The Politico reports today that according to Democratic House aides, Speaker Nancy Pelosi’s “energy agenda has been carefully gamed out in strategy sessions” with Pelosi taking “heat on gas prices while tacitly encouraging more vulnerable Democrats to publicly disagree with her and show their independence.” One senior House Democratic aide said, “The reality is we will have a new president in three months … we have many more options postelection.”

To deflect “heat” on energy prices in the short term, Pelosi is advocating releasing oil from the Strategic Petroleum Reserve (SPR), which she says “would bring immediate relief within 10 days.” Pelosi’s plan is not entirely fanciful. A major release of oil from the SPR could reduce gas prices. Pelosi, however, does not say how much oil she wants to release. And the exact size of the release would directly impact the size of the price relief — and our national security.

The United States consumes 20 million barrels of oil per day. Selling 70 million barrels of oil, like Barack Obama suggests, could reduce gas prices — for all of four days. Then, since there would still be no long-term increase in supply, the price would shoot right back up to its previous level. The United States could release 3 million to 4 million barrels per day, which would lower prices at the margin, but the SPR could maintain that pace for no more than six months. After that, the price of oil would return to its previous level, and the SPR would be empty. And at what cost? Our nation’s security would be at the total mercy of Hugo Chavez, Vladimir Putin and the oil states of the Persian Gulf.

Far scarier for the American consumer is what Pelosi and her liberal allies plan to do if they succeed in ducking votes on expanded domestic oil production this year.
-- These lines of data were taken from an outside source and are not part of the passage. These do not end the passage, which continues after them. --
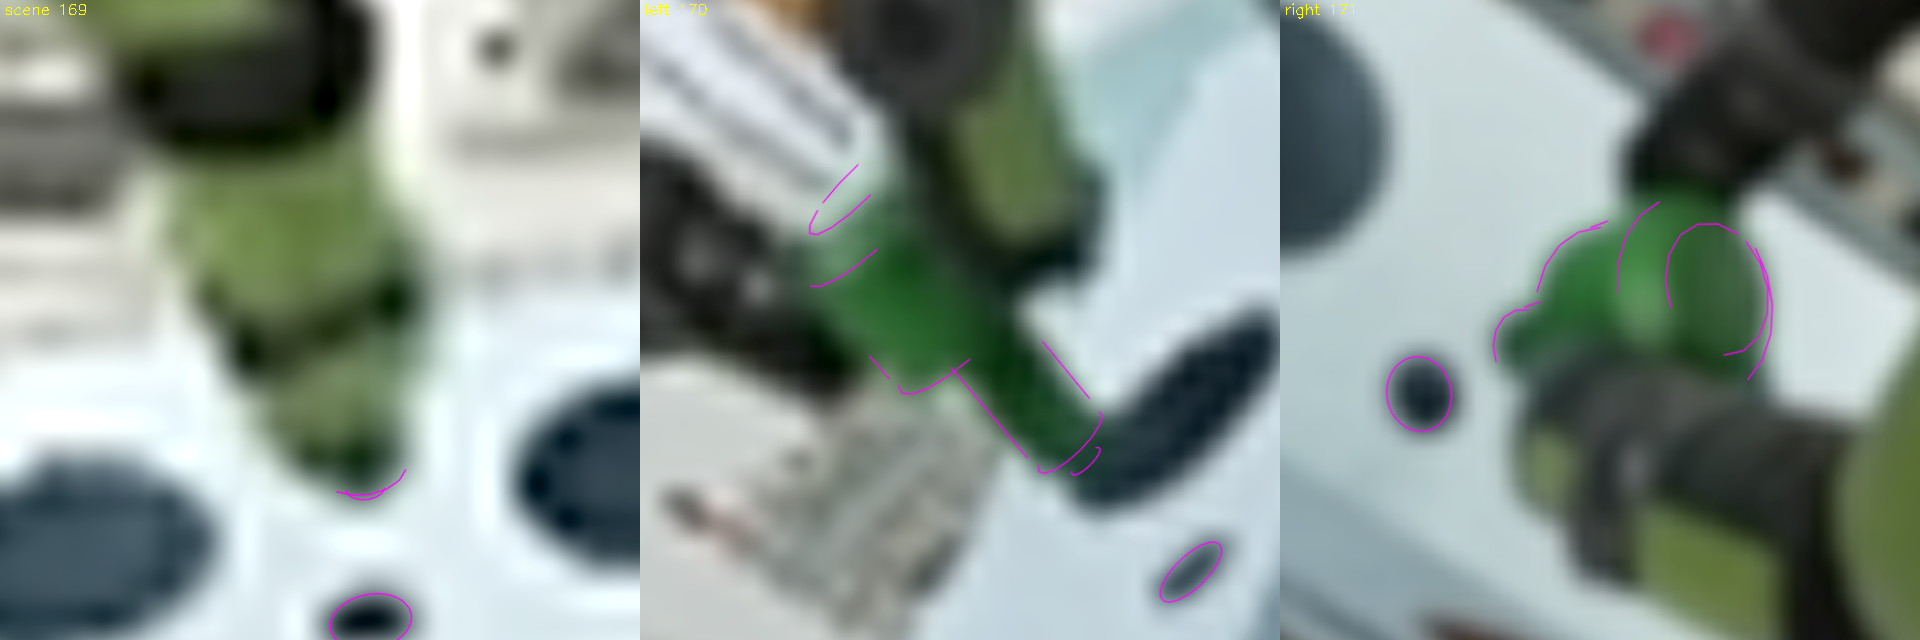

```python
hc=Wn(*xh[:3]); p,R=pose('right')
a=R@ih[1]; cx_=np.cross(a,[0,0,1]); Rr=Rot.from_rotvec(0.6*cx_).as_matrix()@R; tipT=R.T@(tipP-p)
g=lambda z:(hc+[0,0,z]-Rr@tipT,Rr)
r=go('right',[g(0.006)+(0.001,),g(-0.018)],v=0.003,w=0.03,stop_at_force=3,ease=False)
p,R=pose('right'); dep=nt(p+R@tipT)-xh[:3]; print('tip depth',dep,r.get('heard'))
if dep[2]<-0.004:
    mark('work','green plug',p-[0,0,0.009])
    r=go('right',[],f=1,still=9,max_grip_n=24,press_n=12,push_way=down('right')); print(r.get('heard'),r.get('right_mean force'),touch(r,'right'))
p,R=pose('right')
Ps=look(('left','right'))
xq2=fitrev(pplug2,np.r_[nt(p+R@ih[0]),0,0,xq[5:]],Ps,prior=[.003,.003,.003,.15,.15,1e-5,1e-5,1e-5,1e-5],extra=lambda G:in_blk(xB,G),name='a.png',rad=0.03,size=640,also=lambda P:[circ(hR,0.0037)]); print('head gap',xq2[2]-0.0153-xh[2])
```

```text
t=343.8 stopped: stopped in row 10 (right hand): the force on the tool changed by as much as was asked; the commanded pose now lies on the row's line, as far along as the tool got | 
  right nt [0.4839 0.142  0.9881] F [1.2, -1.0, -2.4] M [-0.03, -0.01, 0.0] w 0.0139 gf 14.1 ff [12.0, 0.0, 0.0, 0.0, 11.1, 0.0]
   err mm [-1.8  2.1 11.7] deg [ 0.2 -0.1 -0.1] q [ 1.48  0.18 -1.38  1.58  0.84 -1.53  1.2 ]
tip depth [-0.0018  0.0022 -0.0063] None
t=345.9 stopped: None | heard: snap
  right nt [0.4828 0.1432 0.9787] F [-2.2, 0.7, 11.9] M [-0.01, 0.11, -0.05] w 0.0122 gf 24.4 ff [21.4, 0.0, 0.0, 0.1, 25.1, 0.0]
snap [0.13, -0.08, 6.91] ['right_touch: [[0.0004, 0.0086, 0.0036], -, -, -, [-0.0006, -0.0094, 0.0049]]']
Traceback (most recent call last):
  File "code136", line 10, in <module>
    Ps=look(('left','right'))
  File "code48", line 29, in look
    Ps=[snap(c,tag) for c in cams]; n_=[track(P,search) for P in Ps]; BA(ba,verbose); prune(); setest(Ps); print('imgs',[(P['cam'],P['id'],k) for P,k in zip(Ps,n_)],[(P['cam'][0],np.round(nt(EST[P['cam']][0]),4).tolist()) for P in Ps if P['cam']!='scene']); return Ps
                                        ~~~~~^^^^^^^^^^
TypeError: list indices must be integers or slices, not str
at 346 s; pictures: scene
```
With increased majorities in the House, Senate, and with a sympathetic White House, the left will quickly move to increase energy prices.

Obama’s energy plan released yesterday calls for “an economy-wide cap-and-trade program to reduce greenhouse gas emissions 80% by 2050.” Such a plan would not just raise gas prices, which have already sent unemployment to a four-year high. As New York Times columnist Paul Krugman even admits “a cap-and-trade system would in effect be a tax on carbon, and really would raise energy prices.” The Lieberman-Warner energy tax bill debated this summer only sought to reduce carbon emissions by 70% by 2050, and economists predicted that that bill would lead to job losses approaching 1 million annually and a cumulative gross domestic product (GDP) loss of $4.8 tril­lion by just 2030.

Quick Hits:

  • According to documents obtained by The Wall Street Journal, anti-American cleric Muqtada al-Sadr intends to disarm his once-dominant Mahdi Army militia and remake it as a social-services organization.
  • In 2004, government-sponsored entity Freddie Mac chief executive rejected internal warnings from Freddie Mac’s chief risk officer cautioning that the firm was financing questionable loans that threatened its financial health.
  • MoveOn.org is urging its supporters to “push back hard” against House Republicans, who have been seeking to pressure Speaker Nancy Pelosi (D-Calif.) to allow a vote on offshore drilling.
  • The Democrat-controlled Congress and the Bush administration have presided over a surge in new federal spending obligations that may be the most enduring legacy of the 110th Congress.
  • According to Rasmussen Reports, only 39% of voters favor a windfall profits tax on oil companies.